American historian and literary scholar (1856–1928)

John Lesslie Hall (March 2, 1856 – February 23, 1928), also known as J. Lesslie Hall, was an American philologist and translator known primarily for his 1892 verse translation of Beowulf and role as one of the "Seven Wise Men" who helped revive the College of William & Mary after its closure in the early 1880s.
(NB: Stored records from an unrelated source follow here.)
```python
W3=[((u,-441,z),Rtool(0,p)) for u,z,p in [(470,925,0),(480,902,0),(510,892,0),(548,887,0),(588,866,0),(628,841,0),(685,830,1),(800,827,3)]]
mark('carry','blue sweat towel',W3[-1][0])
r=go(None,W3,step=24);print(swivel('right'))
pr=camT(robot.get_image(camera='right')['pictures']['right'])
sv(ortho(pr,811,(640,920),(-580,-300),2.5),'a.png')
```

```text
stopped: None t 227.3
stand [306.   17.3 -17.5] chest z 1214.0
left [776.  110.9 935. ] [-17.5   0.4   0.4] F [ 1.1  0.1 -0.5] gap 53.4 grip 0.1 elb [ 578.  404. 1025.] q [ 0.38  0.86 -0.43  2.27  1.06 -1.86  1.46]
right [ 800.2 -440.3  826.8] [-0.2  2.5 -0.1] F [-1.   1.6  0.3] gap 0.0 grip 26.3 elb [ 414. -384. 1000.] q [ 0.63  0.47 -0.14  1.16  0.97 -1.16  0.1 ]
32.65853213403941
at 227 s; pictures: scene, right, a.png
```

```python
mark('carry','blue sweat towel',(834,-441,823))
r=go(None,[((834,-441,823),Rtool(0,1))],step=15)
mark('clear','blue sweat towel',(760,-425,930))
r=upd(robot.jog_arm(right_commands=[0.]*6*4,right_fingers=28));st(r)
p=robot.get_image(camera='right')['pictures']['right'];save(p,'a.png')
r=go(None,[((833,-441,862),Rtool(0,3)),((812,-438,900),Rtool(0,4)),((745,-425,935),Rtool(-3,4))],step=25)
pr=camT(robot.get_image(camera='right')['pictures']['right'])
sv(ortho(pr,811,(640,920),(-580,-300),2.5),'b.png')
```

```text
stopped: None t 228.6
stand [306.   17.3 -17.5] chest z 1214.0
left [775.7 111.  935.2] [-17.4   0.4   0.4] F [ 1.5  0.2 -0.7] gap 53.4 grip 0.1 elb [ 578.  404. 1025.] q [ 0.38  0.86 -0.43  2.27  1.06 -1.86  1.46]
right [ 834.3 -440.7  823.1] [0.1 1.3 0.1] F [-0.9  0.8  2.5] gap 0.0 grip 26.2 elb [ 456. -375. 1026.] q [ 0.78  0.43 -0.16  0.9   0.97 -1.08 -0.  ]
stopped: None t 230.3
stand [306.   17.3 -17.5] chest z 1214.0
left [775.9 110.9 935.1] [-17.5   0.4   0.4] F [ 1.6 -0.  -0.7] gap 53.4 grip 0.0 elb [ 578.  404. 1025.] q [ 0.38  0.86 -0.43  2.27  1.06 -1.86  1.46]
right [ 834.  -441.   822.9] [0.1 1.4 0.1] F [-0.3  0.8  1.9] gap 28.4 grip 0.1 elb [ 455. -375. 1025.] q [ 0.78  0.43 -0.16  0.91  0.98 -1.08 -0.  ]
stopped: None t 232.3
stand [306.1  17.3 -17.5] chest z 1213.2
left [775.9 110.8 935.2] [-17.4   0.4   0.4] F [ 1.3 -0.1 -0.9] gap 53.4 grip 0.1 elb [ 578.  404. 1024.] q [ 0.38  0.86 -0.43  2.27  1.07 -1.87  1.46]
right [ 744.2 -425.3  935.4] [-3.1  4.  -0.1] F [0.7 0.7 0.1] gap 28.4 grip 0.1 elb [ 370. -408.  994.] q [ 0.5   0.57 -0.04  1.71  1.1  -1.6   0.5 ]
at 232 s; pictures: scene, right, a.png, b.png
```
He spent nearly forty years on the faculty of William & Mary, serving as professor of English and History, head of the English department and dean of the faculty.

Hall was awarded an honorary degree from William & Mary in 1921. Today, his portrait hangs in the Botetourt Gallery in the college's Swem Library.

== Early life and education ==
Hall was born on March 2, 1856, in Richmond, Virginia, the son of Jacob Hall Jr. and great-grandson of Richard Channing Moore, the second bishop of the Episcopal Diocese of Virginia. As a child, he experienced the Siege of Richmond during the American Civil War and would tell his son the he recalled encounters with Robert E. Lee.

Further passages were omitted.